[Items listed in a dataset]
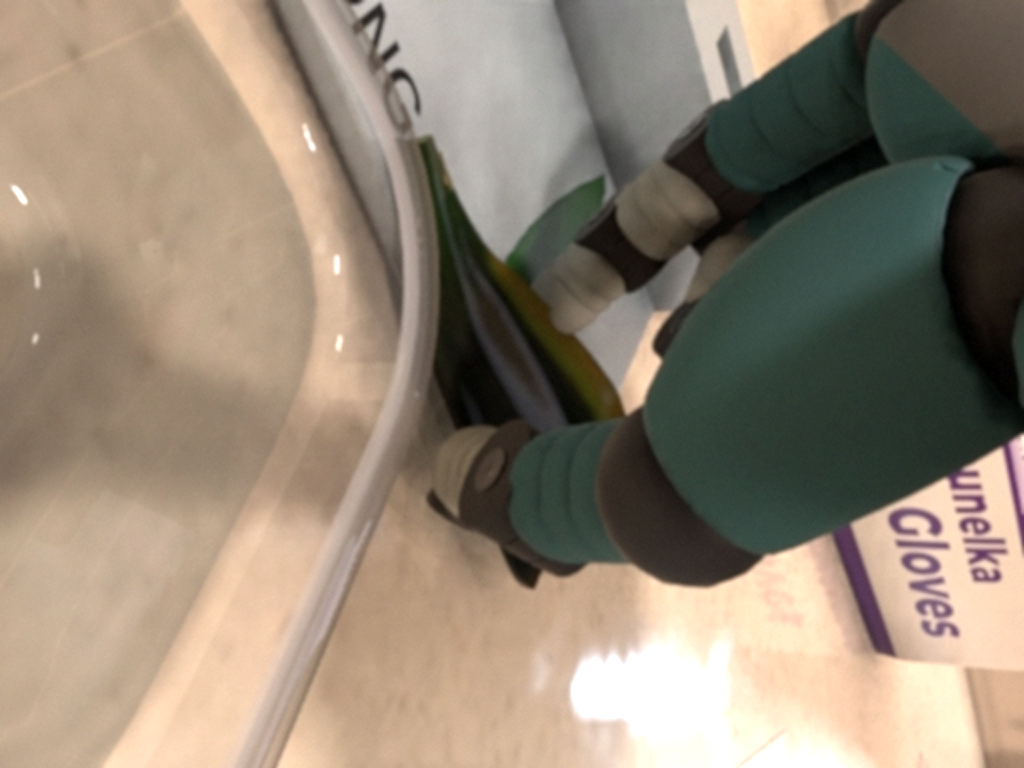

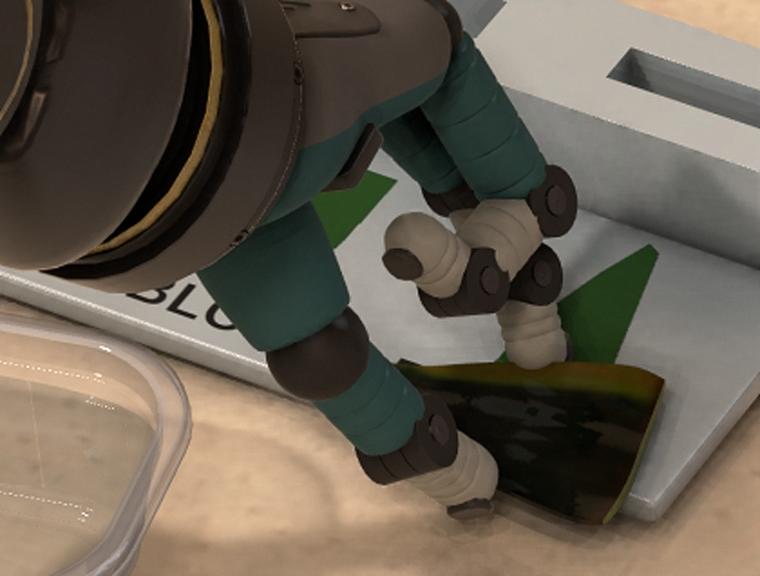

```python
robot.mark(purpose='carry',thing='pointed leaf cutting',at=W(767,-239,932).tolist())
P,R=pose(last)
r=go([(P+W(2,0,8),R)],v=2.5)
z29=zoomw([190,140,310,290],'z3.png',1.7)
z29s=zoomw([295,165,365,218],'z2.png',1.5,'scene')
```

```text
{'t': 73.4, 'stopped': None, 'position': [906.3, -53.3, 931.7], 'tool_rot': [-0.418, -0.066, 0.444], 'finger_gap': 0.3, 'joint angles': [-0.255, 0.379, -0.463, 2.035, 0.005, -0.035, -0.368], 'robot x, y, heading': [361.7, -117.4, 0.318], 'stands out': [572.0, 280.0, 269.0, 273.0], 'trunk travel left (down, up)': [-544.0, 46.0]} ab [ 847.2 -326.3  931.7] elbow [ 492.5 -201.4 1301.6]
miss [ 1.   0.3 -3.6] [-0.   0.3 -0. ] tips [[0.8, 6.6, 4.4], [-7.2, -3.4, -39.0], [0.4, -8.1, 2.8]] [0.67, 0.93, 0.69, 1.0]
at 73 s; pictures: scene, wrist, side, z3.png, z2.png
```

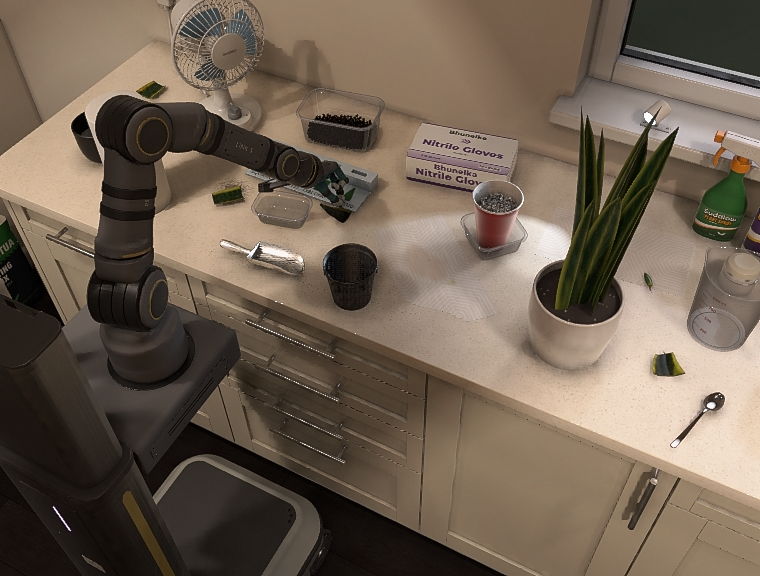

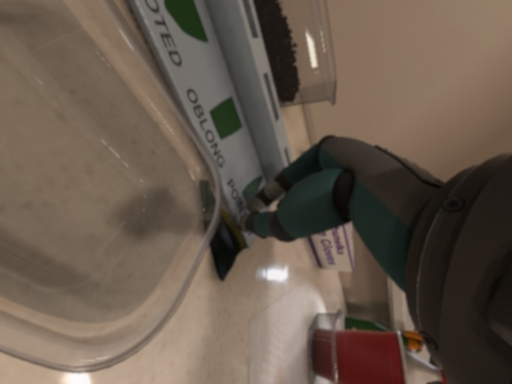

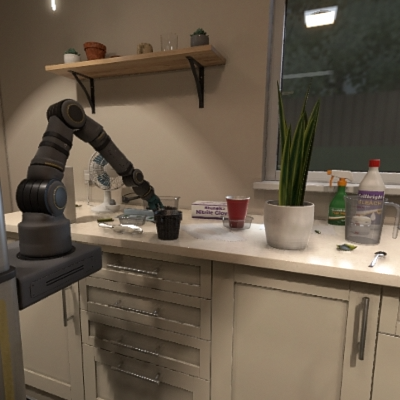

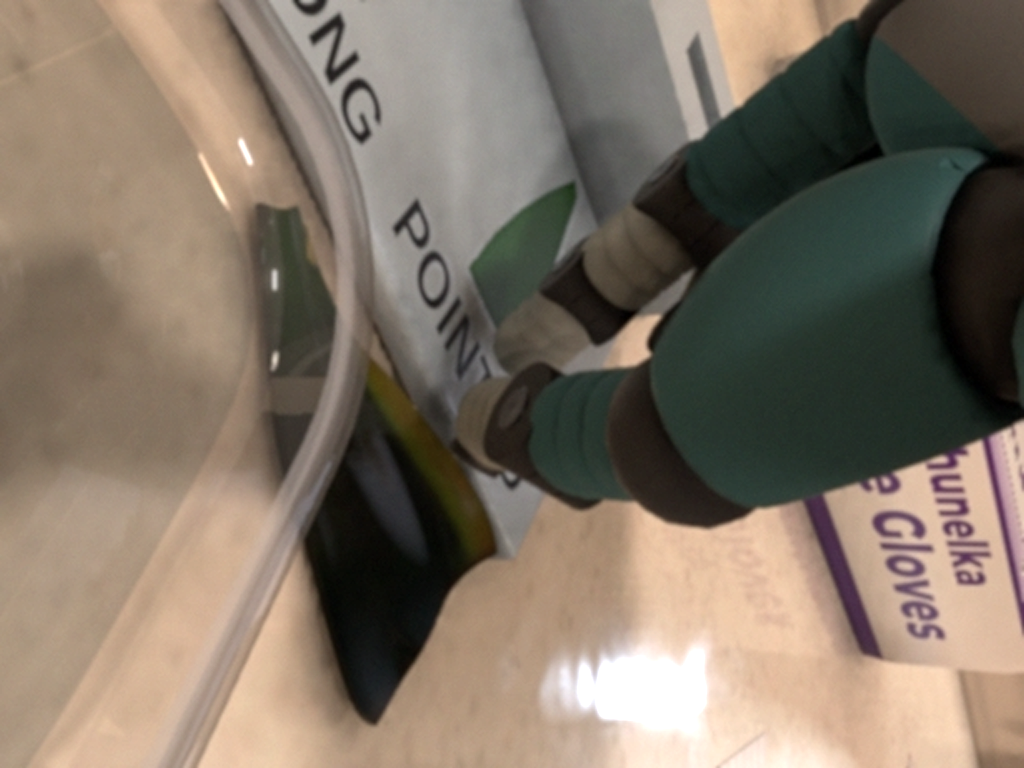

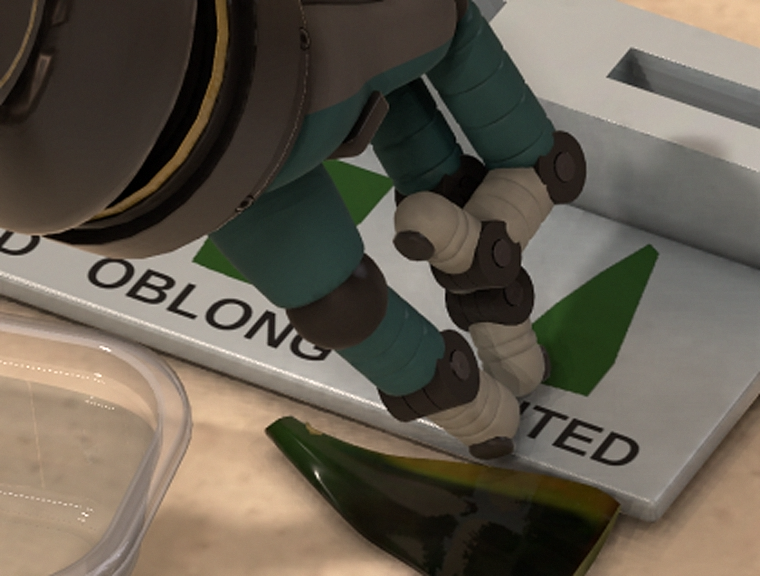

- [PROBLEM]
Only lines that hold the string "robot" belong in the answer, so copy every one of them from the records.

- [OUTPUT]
robot.mark(purpose='carry',thing='pointed leaf cutting',at=W(767,-239,932).tolist())
{'t': 73.4, 'stopped': None, 'position': [906.3, -53.3, 931.7], 'tool_rot': [-0.418, -0.066, 0.444], 'finger_gap': 0.3, 'joint angles': [-0.255, 0.379, -0.463, 2.035, 0.005, -0.035, -0.368], 'robot x, y, heading': [361.7, -117.4, 0.318], 'stands out': [572.0, 280.0, 269.0, 273.0], 'trunk travel left (down, up)': [-544.0, 46.0]} ab [ 847.2 -326.3  931.7] elbow [ 492.5 -201.4 1301.6]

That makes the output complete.